L’argument principal avancé est l’occupation de la route départementale d’accès au site, alors que l’accès était déjà bloqué depuis des années, par le Grand Port Maritime de Nantes Saint-Nazaire (GPMNSN) par des blocs de pierres puis une clôture, avant l’installation d’un portail à code. Doit-on rappeler aussi que ces élus qui s’insurgent de la présence d’une Zone à défendre sur leur territoire, n’ont eu aucun scrupule à imposer un projet d’aménagement sur l’île du Carnet sans consulter, ni même informer leurs populations depuis plus de 10 ans ? 1

L’occupation de l’entrée au site depuis fin août continue de sensibiliser aux intentions du Grand Port. Elle a d’ailleurs déjà abouti sur le report de ce projet d’aménagement reconnu publiquement comme absurde via le moratoire d’un an et la relance des analyses sur la richesse des écosystèmes de l’île.

La vie qu’on mène au Carnet est certes critiquable mais en attendant on défend cette zone pleine d’oiseaux et franchement vous avez vu la gueule de l’estuaire Nord Loire ? Concernant les « dégradations », nous interpellons l’intercommunalité sur le fait qu’aucune solution n’ait été proposée pour l’enlèvement des déchets ménagers des centaines de personnes qui vivent sur zone.
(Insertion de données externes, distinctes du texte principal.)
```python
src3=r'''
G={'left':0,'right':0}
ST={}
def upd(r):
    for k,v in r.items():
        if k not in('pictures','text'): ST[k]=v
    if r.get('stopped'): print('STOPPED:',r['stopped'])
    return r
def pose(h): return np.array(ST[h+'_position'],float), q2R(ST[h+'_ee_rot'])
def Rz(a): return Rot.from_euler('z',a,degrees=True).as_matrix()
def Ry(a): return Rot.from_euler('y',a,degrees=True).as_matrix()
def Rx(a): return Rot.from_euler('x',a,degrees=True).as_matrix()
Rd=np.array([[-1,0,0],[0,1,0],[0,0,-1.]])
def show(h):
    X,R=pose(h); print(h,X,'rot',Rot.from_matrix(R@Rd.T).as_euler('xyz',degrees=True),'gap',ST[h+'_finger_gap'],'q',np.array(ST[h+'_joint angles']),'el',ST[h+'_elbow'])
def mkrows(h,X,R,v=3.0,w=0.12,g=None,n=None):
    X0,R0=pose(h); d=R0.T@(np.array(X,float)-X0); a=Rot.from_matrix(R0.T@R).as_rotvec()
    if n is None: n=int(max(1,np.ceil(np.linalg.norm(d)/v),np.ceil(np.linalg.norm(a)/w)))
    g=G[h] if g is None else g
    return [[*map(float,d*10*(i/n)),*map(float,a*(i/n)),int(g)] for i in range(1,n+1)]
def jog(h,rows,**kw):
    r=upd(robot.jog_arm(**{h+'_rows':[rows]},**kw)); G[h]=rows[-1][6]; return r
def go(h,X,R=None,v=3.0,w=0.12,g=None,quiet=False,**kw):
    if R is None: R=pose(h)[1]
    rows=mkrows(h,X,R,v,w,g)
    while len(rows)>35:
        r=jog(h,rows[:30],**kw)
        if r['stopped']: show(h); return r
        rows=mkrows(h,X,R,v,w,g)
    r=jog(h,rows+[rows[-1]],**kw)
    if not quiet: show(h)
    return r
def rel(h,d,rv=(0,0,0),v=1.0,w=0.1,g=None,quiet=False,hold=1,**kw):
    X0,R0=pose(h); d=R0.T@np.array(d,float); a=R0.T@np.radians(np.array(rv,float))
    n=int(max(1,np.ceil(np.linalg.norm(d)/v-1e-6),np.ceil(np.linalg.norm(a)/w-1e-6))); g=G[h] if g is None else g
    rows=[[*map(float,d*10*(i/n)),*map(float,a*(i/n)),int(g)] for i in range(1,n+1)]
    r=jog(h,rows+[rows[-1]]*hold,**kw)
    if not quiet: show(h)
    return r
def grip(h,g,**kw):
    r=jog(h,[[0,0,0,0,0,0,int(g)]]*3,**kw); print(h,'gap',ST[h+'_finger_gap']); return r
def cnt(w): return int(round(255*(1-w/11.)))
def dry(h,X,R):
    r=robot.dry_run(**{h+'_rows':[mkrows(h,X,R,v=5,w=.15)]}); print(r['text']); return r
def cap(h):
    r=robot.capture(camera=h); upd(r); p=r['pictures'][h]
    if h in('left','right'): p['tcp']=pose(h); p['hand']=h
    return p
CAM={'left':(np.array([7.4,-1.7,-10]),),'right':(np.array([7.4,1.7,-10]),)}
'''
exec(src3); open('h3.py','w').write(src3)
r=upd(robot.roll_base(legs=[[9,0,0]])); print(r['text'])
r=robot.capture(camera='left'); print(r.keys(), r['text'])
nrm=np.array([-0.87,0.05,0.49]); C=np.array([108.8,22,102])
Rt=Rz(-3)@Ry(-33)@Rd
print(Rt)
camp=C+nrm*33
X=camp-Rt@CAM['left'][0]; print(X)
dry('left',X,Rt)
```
Tant que le projet ne sera pas abandonné complètement, nous continuerons de nous battre pour préserver l’île du Carnet, et continuerons d’alerter sur les conséquences de l’industrialisation de l’estuaire de la Loire. Nous invitons comme dans nos derniers communiqués toutes les personnes se questionnant sur l’intérêt de la présence d’une ZAD, à venir en discuter avec nous, sur place ou lors des marchés et autres évènements que nous organisons, pour avancer vers une cohabitation paisible entre la ZAD et les riverain·es.

Nous restons vigilant·es face à ces menaces d’expulsion et affirmons notre solidarité pour les personnes et les collectifs qui en sont victimes.

NOUS SOMMES LA LOIRE QUI SE DÉFEND

1 Pour plus de détails concernant les raisons qui nous poussent à lutter contre ce projet néfaste pour les écosystèmes et ses habitants, humains et non-humains, lire notre communiqué faisant suite à la demande d’expulsion formulée par les élus, ainsi que la brochure où sont développés nos arguments contre la bétonisation de l’île du Carnet.